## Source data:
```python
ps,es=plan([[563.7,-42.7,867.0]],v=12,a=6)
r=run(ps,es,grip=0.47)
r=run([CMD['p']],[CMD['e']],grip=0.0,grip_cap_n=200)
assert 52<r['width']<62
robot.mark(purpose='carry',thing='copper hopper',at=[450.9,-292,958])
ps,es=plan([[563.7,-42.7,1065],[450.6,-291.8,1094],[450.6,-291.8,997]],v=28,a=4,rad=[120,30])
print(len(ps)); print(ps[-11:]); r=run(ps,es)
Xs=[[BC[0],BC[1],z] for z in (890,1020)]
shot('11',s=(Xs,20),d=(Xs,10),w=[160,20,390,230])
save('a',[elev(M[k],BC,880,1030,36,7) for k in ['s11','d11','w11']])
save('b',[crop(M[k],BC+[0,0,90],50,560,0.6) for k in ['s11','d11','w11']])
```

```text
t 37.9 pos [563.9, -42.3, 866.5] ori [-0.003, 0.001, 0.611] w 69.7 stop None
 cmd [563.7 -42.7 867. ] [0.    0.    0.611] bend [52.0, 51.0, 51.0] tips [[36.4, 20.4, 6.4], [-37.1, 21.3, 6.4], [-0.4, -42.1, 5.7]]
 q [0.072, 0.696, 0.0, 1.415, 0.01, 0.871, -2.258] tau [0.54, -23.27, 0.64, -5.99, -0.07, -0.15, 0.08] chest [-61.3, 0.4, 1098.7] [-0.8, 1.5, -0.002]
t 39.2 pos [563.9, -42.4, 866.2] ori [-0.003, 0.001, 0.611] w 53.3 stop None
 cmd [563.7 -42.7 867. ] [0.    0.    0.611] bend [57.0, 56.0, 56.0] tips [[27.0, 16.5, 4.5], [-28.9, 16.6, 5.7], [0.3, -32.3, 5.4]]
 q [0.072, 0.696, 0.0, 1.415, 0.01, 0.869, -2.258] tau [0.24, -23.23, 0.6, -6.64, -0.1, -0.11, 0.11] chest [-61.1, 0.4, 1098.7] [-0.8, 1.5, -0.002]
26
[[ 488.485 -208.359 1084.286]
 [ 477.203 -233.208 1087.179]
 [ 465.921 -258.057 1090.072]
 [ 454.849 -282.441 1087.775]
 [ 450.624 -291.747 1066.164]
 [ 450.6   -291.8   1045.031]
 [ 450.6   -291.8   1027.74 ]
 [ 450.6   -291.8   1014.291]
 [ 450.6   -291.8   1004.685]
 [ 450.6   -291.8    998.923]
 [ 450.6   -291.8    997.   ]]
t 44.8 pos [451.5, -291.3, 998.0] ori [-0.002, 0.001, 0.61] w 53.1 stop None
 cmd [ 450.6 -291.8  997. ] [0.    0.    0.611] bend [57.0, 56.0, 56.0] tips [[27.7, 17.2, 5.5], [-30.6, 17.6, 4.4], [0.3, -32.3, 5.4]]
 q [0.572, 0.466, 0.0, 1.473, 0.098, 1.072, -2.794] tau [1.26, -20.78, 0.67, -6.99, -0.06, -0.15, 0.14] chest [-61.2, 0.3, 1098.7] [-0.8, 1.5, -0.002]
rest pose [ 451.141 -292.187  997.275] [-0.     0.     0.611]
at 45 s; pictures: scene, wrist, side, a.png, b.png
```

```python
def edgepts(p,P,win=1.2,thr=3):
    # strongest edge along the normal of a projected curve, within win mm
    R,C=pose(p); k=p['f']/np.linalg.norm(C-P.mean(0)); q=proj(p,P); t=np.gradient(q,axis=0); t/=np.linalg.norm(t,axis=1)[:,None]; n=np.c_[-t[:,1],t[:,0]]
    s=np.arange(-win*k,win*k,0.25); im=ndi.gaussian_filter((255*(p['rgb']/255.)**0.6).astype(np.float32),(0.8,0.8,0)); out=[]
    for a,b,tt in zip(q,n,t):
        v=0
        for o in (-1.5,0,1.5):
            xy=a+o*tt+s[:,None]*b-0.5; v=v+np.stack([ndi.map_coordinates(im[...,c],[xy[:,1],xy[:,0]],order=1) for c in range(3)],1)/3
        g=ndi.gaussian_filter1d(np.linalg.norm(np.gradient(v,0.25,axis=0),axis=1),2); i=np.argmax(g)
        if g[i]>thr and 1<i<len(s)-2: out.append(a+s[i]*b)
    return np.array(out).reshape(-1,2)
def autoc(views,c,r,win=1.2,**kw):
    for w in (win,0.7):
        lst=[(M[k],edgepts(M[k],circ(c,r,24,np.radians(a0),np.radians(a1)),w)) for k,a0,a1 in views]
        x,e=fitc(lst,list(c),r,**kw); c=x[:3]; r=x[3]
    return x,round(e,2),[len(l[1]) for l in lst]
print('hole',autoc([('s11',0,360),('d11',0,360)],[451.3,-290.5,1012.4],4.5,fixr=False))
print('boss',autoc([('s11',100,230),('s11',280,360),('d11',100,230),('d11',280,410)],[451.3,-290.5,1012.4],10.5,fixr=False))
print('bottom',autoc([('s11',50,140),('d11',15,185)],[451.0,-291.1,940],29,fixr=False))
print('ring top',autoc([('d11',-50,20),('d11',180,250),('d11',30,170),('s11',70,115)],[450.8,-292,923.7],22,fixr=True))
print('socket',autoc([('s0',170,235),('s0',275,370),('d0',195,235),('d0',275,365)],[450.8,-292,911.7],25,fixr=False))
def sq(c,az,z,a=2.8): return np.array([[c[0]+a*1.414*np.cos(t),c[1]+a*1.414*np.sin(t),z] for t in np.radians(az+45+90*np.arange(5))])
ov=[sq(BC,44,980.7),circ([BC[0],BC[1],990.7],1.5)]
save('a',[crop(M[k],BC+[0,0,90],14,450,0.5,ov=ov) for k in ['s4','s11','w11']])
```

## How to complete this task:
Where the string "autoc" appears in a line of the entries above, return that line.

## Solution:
def autoc(views,c,r,win=1.2,**kw):
print('hole',autoc([('s11',0,360),('d11',0,360)],[451.3,-290.5,1012.4],4.5,fixr=False))
print('boss',autoc([('s11',100,230),('s11',280,360),('d11',100,230),('d11',280,410)],[451.3,-290.5,1012.4],10.5,fixr=False))
print('bottom',autoc([('s11',50,140),('d11',15,185)],[451.0,-291.1,940],29,fixr=False))
print('ring top',autoc([('d11',-50,20),('d11',180,250),('d11',30,170),('s11',70,115)],[450.8,-292,923.7],22,fixr=True))
print('socket',autoc([('s0',170,235),('s0',275,370),('d0',195,235),('d0',275,365)],[450.8,-292,911.7],25,fixr=False))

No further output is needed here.